PING mahimahi: 56 data bytes

64 bytes from mahimahi (131.40.52.28): icmp_seq=0. time=3. ms

64 bytes from mahimahi (131.40.52.28): icmp_seq=1. time=2. ms

64 bytes from mahimahi (131.40.52.28): icmp_seq=16. time=1295. ms

64 bytes from mahimahi (131.40.52.28): icmp_seq=17. time=3. ms

64 bytes from mahimahi (131.40.52.28): icmp_seq=18. time=2. ms

The gap between packets 1 and 16, along with the exceptionally long packet delay, indicates that a low-level network problem is consuming packets.

Gauging Ethernet interface capacity

Even with a well-conditioned network and proper host configuration information, a server may have trouble communicating with its clients because its network interface is overloaded. If an NFS server is hit with more packets than it can receive through its network interface, some client requests will be lost and eventually retransmitted. To the NFS clients, the server appears painfully slow, when it's really the server's network interface that is the problem.

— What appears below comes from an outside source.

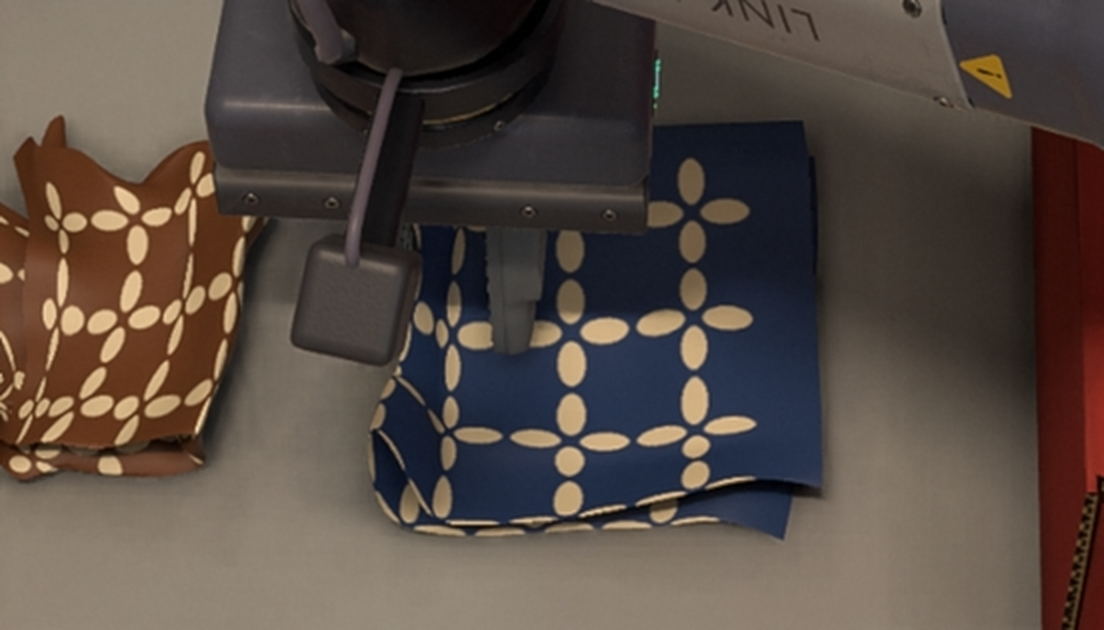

The spray utility provides a very coarse estimate of network interface capacity, both on individual hosts and through network hardware between hosts. spray showers a target host with consecutive packets of a fixed length by making remote procedure calls to the rpc.sprayd daemon on the remote host. After the last packet is sent, the rpc.sprayd daemon is queried for a count of the packets received; this value is compared to the number of packets sent to determine the percentage dropped between client and server.

On its own, spray is of limited usefulness as a measure of the packet handling capability of a machine. The packet containing the RPC call may be lost by the client, due to other activity on its network interface; it may be consumed by a collision on the network; or it may be incident to the server but not copied from the network by the server's network interface due to a lack of buffer space or excessive server CPU loading. Many packets are lost on the sending host, and spray has no knowledge of where the packets vanish once they get pass the application layer. Due to these factors, spray is best used to gauge the relative packet-handling speeds of two or more machines.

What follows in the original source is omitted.